I keep trying to tell myself that the sounds of rushing wind and flapping birds are normal things that go bump in the late afternoon. I’m not entirely convinced.

Finally done with Shaye’s little gift, I return the hammer to a peg on the far wall and gather up the ten remaining nails, depositing them onto the workbench but leaving them in a visible pile in case I want to return to them later. I’d rather not search around this place. Despite my claims to be interested in all things secret and decaying, the reality of stumbling across anything sinister has me moving a little faster to get out of here.

Shaye isn’t coming back. I’ve finally come to grips with the idea that I’ll be walking back to the house alone. I pick up the pace and head for the door.

It isn’t until I’ve rounded the corner of the shed that I hear it.

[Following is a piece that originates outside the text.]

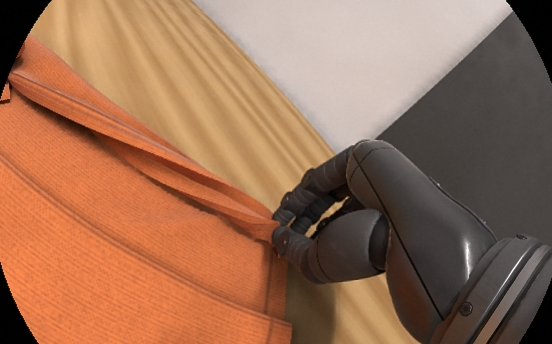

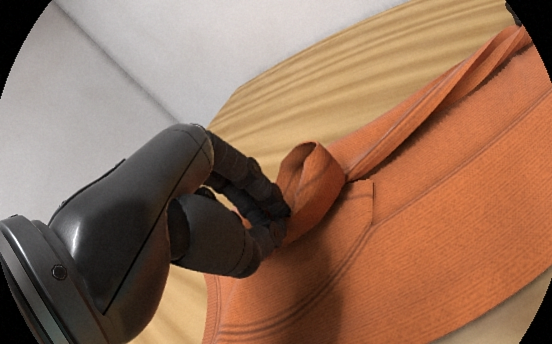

Water. Or what sounds like water slapping against something, giving itself a high-five every time it comes into contact with the object it’s crashing into. I follow the sound, wondering where it’s coming from while at the same time surprised I’ve never heard it before. Then again, I’ve never been this far away from the house. There’s no telling what lurks on this property. In that way, I wasn’t kidding when I mentioned it to Shaye earlier. Not that I necessarily believe dead bodies are involved, but there are definitely secrets buried here. And I for one would like to find out what they are.